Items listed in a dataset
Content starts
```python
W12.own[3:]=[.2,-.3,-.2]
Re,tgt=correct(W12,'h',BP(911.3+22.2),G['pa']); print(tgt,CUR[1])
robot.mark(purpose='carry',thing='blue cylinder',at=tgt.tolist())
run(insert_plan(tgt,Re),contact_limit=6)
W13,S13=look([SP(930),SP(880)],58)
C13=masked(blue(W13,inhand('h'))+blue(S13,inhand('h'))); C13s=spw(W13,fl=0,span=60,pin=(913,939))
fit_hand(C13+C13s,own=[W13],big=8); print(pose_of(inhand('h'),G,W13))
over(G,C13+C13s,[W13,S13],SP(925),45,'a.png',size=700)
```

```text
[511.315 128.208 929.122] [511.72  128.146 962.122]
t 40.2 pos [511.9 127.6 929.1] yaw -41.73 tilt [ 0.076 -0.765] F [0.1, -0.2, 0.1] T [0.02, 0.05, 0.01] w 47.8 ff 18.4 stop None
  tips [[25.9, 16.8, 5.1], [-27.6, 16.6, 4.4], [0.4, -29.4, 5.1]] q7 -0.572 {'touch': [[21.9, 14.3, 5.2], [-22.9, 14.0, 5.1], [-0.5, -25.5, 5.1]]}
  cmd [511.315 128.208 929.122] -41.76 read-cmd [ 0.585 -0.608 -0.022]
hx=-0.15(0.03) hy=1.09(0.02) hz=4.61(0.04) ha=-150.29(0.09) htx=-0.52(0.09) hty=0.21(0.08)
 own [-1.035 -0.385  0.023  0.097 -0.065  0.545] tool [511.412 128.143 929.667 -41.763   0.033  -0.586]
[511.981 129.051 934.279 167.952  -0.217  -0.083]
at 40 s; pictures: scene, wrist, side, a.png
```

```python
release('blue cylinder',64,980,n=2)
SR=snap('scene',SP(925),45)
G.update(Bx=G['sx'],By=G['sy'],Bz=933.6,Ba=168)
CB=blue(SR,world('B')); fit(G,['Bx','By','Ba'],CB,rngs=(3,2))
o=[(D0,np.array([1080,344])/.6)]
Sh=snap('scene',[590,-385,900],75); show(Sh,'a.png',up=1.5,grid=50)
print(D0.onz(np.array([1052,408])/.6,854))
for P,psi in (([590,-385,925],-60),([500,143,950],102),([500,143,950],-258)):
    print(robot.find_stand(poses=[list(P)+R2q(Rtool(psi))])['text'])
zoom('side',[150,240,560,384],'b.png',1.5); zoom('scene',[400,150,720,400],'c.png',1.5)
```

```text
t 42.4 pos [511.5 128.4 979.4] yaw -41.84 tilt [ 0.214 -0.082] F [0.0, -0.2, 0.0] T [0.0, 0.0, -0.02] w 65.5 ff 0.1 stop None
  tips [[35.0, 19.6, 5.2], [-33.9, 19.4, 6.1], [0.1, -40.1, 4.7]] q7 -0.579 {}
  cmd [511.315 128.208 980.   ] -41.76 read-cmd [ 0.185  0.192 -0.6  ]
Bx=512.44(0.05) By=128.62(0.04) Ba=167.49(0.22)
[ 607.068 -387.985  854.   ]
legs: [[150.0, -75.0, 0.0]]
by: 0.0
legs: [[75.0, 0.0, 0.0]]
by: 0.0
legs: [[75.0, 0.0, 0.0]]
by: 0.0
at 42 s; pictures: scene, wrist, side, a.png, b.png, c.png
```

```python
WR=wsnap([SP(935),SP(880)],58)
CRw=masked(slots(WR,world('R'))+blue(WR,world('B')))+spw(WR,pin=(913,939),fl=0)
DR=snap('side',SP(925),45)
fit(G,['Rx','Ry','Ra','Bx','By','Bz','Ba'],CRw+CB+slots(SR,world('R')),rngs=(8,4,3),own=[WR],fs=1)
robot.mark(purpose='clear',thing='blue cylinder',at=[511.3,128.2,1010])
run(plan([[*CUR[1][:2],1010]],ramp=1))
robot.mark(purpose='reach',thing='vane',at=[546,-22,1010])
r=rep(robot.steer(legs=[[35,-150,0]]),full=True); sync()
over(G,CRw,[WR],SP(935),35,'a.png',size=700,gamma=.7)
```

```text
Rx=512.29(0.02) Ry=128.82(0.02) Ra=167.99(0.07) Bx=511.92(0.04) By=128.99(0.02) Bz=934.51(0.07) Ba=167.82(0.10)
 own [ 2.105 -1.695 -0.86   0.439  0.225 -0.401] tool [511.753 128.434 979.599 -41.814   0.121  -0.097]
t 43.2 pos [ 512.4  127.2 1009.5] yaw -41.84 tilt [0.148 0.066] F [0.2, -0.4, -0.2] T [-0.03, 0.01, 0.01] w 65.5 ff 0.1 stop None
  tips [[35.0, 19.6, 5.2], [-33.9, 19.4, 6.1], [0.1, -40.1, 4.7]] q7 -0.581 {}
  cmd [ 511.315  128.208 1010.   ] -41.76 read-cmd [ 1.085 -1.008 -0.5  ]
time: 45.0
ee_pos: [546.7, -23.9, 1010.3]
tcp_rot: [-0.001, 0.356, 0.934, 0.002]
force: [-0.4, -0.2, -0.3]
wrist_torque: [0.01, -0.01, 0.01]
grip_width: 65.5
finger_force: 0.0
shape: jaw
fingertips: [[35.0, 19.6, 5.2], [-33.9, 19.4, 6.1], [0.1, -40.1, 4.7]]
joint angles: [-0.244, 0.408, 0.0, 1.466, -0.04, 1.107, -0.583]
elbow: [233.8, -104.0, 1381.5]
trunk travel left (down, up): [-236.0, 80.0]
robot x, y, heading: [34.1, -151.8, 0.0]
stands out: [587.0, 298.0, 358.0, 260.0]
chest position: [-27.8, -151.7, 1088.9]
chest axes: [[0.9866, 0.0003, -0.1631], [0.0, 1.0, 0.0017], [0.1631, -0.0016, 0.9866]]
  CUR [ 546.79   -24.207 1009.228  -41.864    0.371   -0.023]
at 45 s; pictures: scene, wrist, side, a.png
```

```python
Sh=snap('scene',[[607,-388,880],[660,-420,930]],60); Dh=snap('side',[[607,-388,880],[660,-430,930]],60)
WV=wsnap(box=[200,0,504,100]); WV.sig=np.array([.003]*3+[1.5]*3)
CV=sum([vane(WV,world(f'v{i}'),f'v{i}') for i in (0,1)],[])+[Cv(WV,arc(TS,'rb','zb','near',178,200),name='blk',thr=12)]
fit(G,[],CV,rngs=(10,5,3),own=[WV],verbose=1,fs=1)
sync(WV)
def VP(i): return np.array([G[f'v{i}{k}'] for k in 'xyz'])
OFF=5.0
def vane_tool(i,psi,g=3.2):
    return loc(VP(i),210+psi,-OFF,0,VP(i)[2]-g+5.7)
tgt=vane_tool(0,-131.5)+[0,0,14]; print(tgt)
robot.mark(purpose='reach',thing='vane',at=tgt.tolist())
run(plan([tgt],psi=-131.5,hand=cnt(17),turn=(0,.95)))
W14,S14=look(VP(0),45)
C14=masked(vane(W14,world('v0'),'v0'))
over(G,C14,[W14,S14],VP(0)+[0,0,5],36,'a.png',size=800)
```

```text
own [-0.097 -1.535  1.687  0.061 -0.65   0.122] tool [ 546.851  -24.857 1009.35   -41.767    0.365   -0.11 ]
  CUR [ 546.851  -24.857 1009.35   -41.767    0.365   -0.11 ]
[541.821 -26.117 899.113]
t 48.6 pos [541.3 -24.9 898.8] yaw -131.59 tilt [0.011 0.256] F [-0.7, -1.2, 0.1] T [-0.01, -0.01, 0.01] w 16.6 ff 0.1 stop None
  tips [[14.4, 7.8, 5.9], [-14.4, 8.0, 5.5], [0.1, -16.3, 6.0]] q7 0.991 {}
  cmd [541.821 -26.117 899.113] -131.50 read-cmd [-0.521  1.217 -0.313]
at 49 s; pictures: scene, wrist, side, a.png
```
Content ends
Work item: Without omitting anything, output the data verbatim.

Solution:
```python
W12.own[3:]=[.2,-.3,-.2]
Re,tgt=correct(W12,'h',BP(911.3+22.2),G['pa']); print(tgt,CUR[1])
robot.mark(purpose='carry',thing='blue cylinder',at=tgt.tolist())
run(insert_plan(tgt,Re),contact_limit=6)
W13,S13=look([SP(930),SP(880)],58)
C13=masked(blue(W13,inhand('h'))+blue(S13,inhand('h'))); C13s=spw(W13,fl=0,span=60,pin=(913,939))
fit_hand(C13+C13s,own=[W13],big=8); print(pose_of(inhand('h'),G,W13))
over(G,C13+C13s,[W13,S13],SP(925),45,'a.png',size=700)
```

```text
[511.315 128.208 929.122] [511.72  128.146 962.122]
t 40.2 pos [511.9 127.6 929.1] yaw -41.73 tilt [ 0.076 -0.765] F [0.1, -0.2, 0.1] T [0.02, 0.05, 0.01] w 47.8 ff 18.4 stop None
  tips [[25.9, 16.8, 5.1], [-27.6, 16.6, 4.4], [0.4, -29.4, 5.1]] q7 -0.572 {'touch': [[21.9, 14.3, 5.2], [-22.9, 14.0, 5.1], [-0.5, -25.5, 5.1]]}
  cmd [511.315 128.208 929.122] -41.76 read-cmd [ 0.585 -0.608 -0.022]
hx=-0.15(0.03) hy=1.09(0.02) hz=4.61(0.04) ha=-150.29(0.09) htx=-0.52(0.09) hty=0.21(0.08)
 own [-1.035 -0.385  0.023  0.097 -0.065  0.545] tool [511.412 128.143 929.667 -41.763   0.033  -0.586]
[511.981 129.051 934.279 167.952  -0.217  -0.083]
at 40 s; pictures: scene, wrist, side, a.png
```

```python
release('blue cylinder',64,980,n=2)
SR=snap('scene',SP(925),45)
G.update(Bx=G['sx'],By=G['sy'],Bz=933.6,Ba=168)
CB=blue(SR,world('B')); fit(G,['Bx','By','Ba'],CB,rngs=(3,2))
o=[(D0,np.array([1080,344])/.6)]
Sh=snap('scene',[590,-385,900],75); show(Sh,'a.png',up=1.5,grid=50)
print(D0.onz(np.array([1052,408])/.6,854))
for P,psi in (([590,-385,925],-60),([500,143,950],102),([500,143,950],-258)):
    print(robot.find_stand(poses=[list(P)+R2q(Rtool(psi))])['text'])
zoom('side',[150,240,560,384],'b.png',1.5); zoom('scene',[400,150,720,400],'c.png',1.5)
```

```text
t 42.4 pos [511.5 128.4 979.4] yaw -41.84 tilt [ 0.214 -0.082] F [0.0, -0.2, 0.0] T [0.0, 0.0, -0.02] w 65.5 ff 0.1 stop None
  tips [[35.0, 19.6, 5.2], [-33.9, 19.4, 6.1], [0.1, -40.1, 4.7]] q7 -0.579 {}
  cmd [511.315 128.208 980.   ] -41.76 read-cmd [ 0.185  0.192 -0.6  ]
Bx=512.44(0.05) By=128.62(0.04) Ba=167.49(0.22)
[ 607.068 -387.985  854.   ]
legs: [[150.0, -75.0, 0.0]]
by: 0.0
legs: [[75.0, 0.0, 0.0]]
by: 0.0
legs: [[75.0, 0.0, 0.0]]
by: 0.0
at 42 s; pictures: scene, wrist, side, a.png, b.png, c.png
```

```python
WR=wsnap([SP(935),SP(880)],58)
CRw=masked(slots(WR,world('R'))+blue(WR,world('B')))+spw(WR,pin=(913,939),fl=0)
DR=snap('side',SP(925),45)
fit(G,['Rx','Ry','Ra','Bx','By','Bz','Ba'],CRw+CB+slots(SR,world('R')),rngs=(8,4,3),own=[WR],fs=1)
robot.mark(purpose='clear',thing='blue cylinder',at=[511.3,128.2,1010])
run(plan([[*CUR[1][:2],1010]],ramp=1))
robot.mark(purpose='reach',thing='vane',at=[546,-22,1010])
r=rep(robot.steer(legs=[[35,-150,0]]),full=True); sync()
over(G,CRw,[WR],SP(935),35,'a.png',size=700,gamma=.7)
```

```text
Rx=512.29(0.02) Ry=128.82(0.02) Ra=167.99(0.07) Bx=511.92(0.04) By=128.99(0.02) Bz=934.51(0.07) Ba=167.82(0.10)
 own [ 2.105 -1.695 -0.86   0.439  0.225 -0.401] tool [511.753 128.434 979.599 -41.814   0.121  -0.097]
t 43.2 pos [ 512.4  127.2 1009.5] yaw -41.84 tilt [0.148 0.066] F [0.2, -0.4, -0.2] T [-0.03, 0.01, 0.01] w 65.5 ff 0.1 stop None
  tips [[35.0, 19.6, 5.2], [-33.9, 19.4, 6.1], [0.1, -40.1, 4.7]] q7 -0.581 {}
  cmd [ 511.315  128.208 1010.   ] -41.76 read-cmd [ 1.085 -1.008 -0.5  ]
time: 45.0
ee_pos: [546.7, -23.9, 1010.3]
tcp_rot: [-0.001, 0.356, 0.934, 0.002]
force: [-0.4, -0.2, -0.3]
wrist_torque: [0.01, -0.01, 0.01]
grip_width: 65.5
finger_force: 0.0
shape: jaw
fingertips: [[35.0, 19.6, 5.2], [-33.9, 19.4, 6.1], [0.1, -40.1, 4.7]]
joint angles: [-0.244, 0.408, 0.0, 1.466, -0.04, 1.107, -0.583]
elbow: [233.8, -104.0, 1381.5]
trunk travel left (down, up): [-236.0, 80.0]
robot x, y, heading: [34.1, -151.8, 0.0]
stands out: [587.0, 298.0, 358.0, 260.0]
chest position: [-27.8, -151.7, 1088.9]
chest axes: [[0.9866, 0.0003, -0.1631], [0.0, 1.0, 0.0017], [0.1631, -0.0016, 0.9866]]
  CUR [ 546.79   -24.207 1009.228  -41.864    0.371   -0.023]
at 45 s; pictures: scene, wrist, side, a.png
```

```python
Sh=snap('scene',[[607,-388,880],[660,-420,930]],60); Dh=snap('side',[[607,-388,880],[660,-430,930]],60)
WV=wsnap(box=[200,0,504,100]); WV.sig=np.array([.003]*3+[1.5]*3)
CV=sum([vane(WV,world(f'v{i}'),f'v{i}') for i in (0,1)],[])+[Cv(WV,arc(TS,'rb','zb','near',178,200),name='blk',thr=12)]
fit(G,[],CV,rngs=(10,5,3),own=[WV],verbose=1,fs=1)
sync(WV)
def VP(i): return np.array([G[f'v{i}{k}'] for k in 'xyz'])
OFF=5.0
def vane_tool(i,psi,g=3.2):
    return loc(VP(i),210+psi,-OFF,0,VP(i)[2]-g+5.7)
tgt=vane_tool(0,-131.5)+[0,0,14]; print(tgt)
robot.mark(purpose='reach',thing='vane',at=tgt.tolist())
run(plan([tgt],psi=-131.5,hand=cnt(17),turn=(0,.95)))
W14,S14=look(VP(0),45)
C14=masked(vane(W14,world('v0'),'v0'))
over(G,C14,[W14,S14],VP(0)+[0,0,5],36,'a.png',size=800)
```

```text
own [-0.097 -1.535  1.687  0.061 -0.65   0.122] tool [ 546.851  -24.857 1009.35   -41.767    0.365   -0.11 ]
  CUR [ 546.851  -24.857 1009.35   -41.767    0.365   -0.11 ]
[541.821 -26.117 899.113]
t 48.6 pos [541.3 -24.9 898.8] yaw -131.59 tilt [0.011 0.256] F [-0.7, -1.2, 0.1] T [-0.01, -0.01, 0.01] w 16.6 ff 0.1 stop None
  tips [[14.4, 7.8, 5.9], [-14.4, 8.0, 5.5], [0.1, -16.3, 6.0]] q7 0.991 {}
  cmd [541.821 -26.117 899.113] -131.50 read-cmd [-0.521  1.217 -0.313]
at 49 s; pictures: scene, wrist, side, a.png
```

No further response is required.